We might, however, yet more wonder at another deficiency in Homer’s art of war, were it not still universal throughout those rich and populous countries where mankind was first civilised. Even among the Turks, who, far as they have spread over the finest part of Europe, retain pertinaciously every defect of their ancient Asiatic customs, the easy and apparently obvious precaution of posting and relieving sentries, so essential to the safety of armies, has never obtained. When, in the ill turn of the Grecian affairs, constant readiness for defence became more especially necessary, it is mentioned as an instance of soldiership in the active Diomedes, that he slept on his arms without his tent: but no kind of watch was kept; all his men were at the same time asleep around him: and the other leaders were yet less prepared against surprise.

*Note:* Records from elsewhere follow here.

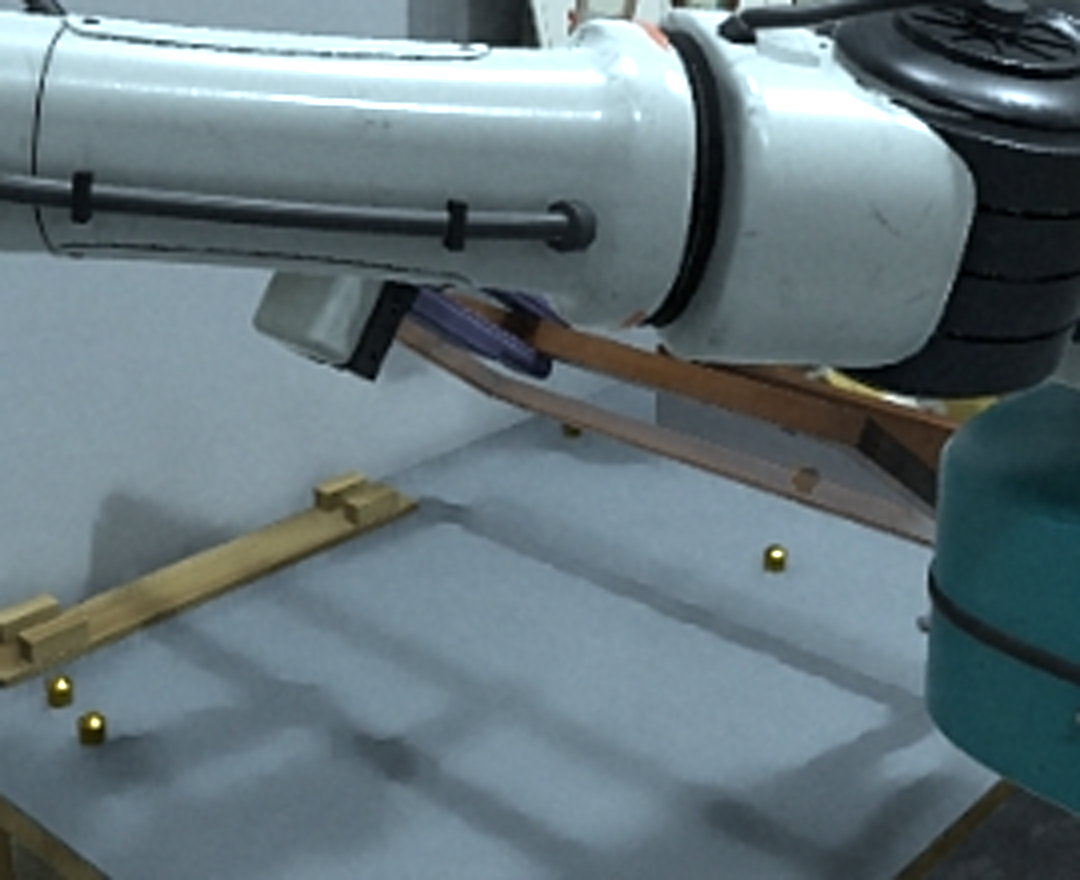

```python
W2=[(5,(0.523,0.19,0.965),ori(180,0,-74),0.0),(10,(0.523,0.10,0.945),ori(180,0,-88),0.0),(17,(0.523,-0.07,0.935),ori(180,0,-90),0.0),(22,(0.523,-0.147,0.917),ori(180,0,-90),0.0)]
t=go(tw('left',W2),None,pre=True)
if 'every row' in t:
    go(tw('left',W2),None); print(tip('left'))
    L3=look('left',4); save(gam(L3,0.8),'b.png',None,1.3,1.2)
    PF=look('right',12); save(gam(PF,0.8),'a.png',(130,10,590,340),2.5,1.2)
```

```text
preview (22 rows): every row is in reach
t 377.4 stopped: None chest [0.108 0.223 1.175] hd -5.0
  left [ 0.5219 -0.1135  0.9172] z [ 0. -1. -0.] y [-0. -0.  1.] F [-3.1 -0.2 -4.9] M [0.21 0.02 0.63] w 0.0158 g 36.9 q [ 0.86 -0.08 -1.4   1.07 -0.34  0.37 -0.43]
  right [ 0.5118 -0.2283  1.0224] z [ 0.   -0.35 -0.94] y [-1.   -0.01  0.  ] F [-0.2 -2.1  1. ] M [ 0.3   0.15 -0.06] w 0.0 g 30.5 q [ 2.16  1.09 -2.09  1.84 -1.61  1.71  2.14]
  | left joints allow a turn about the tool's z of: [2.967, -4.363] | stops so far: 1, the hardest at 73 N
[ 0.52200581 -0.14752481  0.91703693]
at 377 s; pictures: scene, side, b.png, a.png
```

A guard indeed selected from the army was set, in the manner of a modern grand-guard or out-post; but though commanded by two officers high both in rank and reputation, yet the commander-in-chief expresses his fear that, overcome with fatigue, the whole might fall asleep and totally forget their duty. The Trojans, who at the same time, after their success, slept on the field of battle, had no guard appointed by authority, but depended wholly upon the interest which every one had in preventing a surprise; “They exhorted one another to be watchful,” says the poet. But the allies all slept; and he subjoins the reason, “For they had no children or wives at hand.” However, though Homer does not expressly blame the defect, or propose a remedy, yet he gives, in the surprise of Rhesus, an instance of the disasters to which armies are exposed by intermission of watching, that might admonish his fellow-countrymen to improve their practice.